Мишка, забыв о собственных поучениях, чуть не двинул Илью локтем, но в последний момент спохватился. Отпустив Демьяна, скомандовал:

– Встать, невежа! Винись перед старейшиной!

Сияя ушами, как стоп-сигналами, Демьян поднялся с лавки и невнятно прогундосил:

– Винюсь. Не держи обиды, Илья Фомич…

– Ладно! Садись, – Илья хлопнул Демку по плечу и обратился сразу ко всем. – Что ж это за Совет у нас? Еще и не договорились ни до чего толком, а уже одному в ухо двинуть довелось, другого мордой по столу повозить. Не знаете? Зато я знаю!

Бывший обозник сделал паузу, вздохнул и «обрадовал» «господ советников»:

– Дети вы еще! Слов нет: умные, храбрые, сильные, но… наглые! Такое дело сами поднять собрались! Я вот послушал вас и, только не вздумайте смеяться, устрашился! Вы себе даже половины трудностей, забот и опасностей не представляете, а думаете вообще черт знает о чем! Нет, это ж надо! – Илья в сердцах хлопнул себя ладонью по колену. – Важнее дела для них нет: гнать девок из крепости или, наоборот, еще зазывать!

Старейшина академии оглядел враз притихших отроков, задержался взглядом на подобравшемся, как перед схваткой, Дмитрие и на зло щерящемся Демьяне и, совершенно неожиданно для Мишки, дал слабину:

– Нет, я понимаю: у самого в вашем возрасте только девки на уме и были…

«Тревога, сэр! Илья никогда и никем, кроме жены, не руководил! Если сейчас провалится, авторитет старейшины академии умрет, не родившись! Вмешаться немедленно, как угодно, но заставить Илью показать мальчишкам силу жизненного опыта, который не заменишь ничем! Первое – прервать пошедший не в ту сторону монолог… любой банальностью, даже глупостью, пока пацаны не почувствовали его неуверенность!»

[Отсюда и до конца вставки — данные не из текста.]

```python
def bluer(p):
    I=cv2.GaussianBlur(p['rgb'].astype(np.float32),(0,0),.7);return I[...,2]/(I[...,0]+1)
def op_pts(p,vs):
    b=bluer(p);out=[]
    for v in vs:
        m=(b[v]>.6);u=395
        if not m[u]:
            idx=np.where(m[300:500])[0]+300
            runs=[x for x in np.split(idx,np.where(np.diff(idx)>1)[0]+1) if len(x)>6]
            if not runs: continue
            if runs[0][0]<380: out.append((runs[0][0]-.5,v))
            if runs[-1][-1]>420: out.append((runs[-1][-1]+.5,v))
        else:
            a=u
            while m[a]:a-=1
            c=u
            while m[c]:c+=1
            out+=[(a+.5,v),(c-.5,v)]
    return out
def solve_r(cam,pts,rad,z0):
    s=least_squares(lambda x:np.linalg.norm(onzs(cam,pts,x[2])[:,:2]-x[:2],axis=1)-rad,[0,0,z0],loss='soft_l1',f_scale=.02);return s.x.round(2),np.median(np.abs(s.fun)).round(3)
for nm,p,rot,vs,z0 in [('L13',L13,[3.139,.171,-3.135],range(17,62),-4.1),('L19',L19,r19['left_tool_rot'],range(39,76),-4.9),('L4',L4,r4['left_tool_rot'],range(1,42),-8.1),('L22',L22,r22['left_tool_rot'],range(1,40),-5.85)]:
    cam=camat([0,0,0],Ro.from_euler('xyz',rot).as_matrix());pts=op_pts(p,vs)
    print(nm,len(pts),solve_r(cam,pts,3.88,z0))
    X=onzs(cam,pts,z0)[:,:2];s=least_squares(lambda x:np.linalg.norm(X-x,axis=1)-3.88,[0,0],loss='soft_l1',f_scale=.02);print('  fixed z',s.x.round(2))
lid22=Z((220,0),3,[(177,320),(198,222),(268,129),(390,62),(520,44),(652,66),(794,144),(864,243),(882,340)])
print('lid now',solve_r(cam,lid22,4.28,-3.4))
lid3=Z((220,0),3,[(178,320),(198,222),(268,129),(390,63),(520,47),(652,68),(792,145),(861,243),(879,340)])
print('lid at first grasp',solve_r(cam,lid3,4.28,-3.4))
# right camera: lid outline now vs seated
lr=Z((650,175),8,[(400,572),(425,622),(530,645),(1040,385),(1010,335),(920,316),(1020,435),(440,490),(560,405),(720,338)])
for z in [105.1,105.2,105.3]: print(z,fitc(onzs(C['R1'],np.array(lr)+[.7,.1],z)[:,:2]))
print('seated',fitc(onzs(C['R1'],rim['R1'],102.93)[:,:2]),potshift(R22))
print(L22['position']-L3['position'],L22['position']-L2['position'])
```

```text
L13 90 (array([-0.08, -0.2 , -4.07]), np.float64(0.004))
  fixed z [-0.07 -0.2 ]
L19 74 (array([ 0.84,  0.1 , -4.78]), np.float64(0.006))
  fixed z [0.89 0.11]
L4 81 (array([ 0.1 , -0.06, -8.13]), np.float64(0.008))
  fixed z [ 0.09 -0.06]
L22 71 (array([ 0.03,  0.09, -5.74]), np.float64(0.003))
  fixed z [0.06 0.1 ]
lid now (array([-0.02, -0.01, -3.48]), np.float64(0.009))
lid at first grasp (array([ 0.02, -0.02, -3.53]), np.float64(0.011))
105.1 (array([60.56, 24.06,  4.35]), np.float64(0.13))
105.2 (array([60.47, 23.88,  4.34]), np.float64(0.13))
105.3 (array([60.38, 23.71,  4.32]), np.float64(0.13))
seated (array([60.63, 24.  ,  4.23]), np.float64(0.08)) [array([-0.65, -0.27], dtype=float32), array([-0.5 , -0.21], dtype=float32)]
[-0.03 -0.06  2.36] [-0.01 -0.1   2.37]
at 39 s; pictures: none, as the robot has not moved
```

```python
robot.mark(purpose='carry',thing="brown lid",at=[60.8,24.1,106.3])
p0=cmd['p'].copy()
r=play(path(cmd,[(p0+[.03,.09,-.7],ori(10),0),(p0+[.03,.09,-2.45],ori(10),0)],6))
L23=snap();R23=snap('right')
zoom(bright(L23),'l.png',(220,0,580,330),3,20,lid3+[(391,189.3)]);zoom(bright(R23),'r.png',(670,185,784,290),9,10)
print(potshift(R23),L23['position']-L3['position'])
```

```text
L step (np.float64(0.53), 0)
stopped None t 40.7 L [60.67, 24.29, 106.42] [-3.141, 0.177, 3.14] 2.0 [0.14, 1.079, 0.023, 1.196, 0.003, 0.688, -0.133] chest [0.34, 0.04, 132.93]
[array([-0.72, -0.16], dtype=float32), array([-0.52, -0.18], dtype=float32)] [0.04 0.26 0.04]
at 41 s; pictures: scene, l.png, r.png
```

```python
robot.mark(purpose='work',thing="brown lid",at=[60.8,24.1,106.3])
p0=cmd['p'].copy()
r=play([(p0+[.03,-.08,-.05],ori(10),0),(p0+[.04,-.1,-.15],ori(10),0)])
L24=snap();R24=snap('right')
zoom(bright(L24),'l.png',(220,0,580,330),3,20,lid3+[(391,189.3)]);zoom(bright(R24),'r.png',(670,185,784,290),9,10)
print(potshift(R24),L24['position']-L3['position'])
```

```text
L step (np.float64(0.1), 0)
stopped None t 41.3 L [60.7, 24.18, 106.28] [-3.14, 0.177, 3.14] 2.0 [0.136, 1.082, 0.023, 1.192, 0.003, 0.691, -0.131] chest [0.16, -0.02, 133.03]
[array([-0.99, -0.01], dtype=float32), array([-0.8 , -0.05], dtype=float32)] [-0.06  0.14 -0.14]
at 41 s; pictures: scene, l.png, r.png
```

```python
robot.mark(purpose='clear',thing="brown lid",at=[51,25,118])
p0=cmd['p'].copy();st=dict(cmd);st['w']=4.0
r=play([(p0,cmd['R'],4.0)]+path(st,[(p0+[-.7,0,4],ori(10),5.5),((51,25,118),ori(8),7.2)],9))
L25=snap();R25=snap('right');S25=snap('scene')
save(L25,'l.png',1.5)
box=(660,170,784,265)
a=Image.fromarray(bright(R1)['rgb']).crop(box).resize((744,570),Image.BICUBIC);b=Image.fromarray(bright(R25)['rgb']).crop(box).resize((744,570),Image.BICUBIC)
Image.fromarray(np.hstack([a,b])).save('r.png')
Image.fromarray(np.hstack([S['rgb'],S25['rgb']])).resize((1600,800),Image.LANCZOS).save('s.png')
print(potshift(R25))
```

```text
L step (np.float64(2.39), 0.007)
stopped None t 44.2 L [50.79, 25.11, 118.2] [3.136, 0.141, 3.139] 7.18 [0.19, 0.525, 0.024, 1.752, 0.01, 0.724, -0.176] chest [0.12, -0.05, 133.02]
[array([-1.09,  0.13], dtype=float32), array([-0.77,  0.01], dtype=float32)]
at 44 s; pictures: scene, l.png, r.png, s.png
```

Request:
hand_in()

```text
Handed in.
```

– Ну, Илья Фомич, молодость – такой недостаток, который сам собой проходит со временем! – Мишка вальяжно улыбнулся и оглядел ребят, как бы предлагая им всем вместе оценить юмор и мудрость афоризма. – Но мы-то для того тебя и упрашивали старейшиной стать, чтобы ты нас как раз о трудностях, заботах и опасностях упреждал. Да еще и советовал, как нам глупостей не натворить. А если кто себя очень умным считает и к словам старейшины со вниманием и почтением прислушиваться не желает… – Мишка согнал с лица улыбку и добавил в голос металла: – …или обижаться на правду вздумает, то, значит, он и впрямь дите малое и в Совете академии ему делать нечего!

Дмитрий остался все так же напряженным, а Демьян увел взгляд под стол и поджал губы – понять намек было несложно. Все остальные тоже тем или иным образом проявили отсутствие желания изображать из себя «самого умного». Илья же, надо отдать ему должное, сумел правильно понять Мишкино вмешательство и воспользоваться образовавшейся паузой:

– М-да! Так вот я и говорю: наперед заглядывать, конечно, надо, но и под ноги смотреть не забывайте! Давайте-ка начнем с самого простого, того, что прямо перед глазами лежит.

«Ну слава богу, кажется, пошло то, что требуется! Но не расслабляться, сэр! Куда разговор зарулит, предвидеть невозможно!»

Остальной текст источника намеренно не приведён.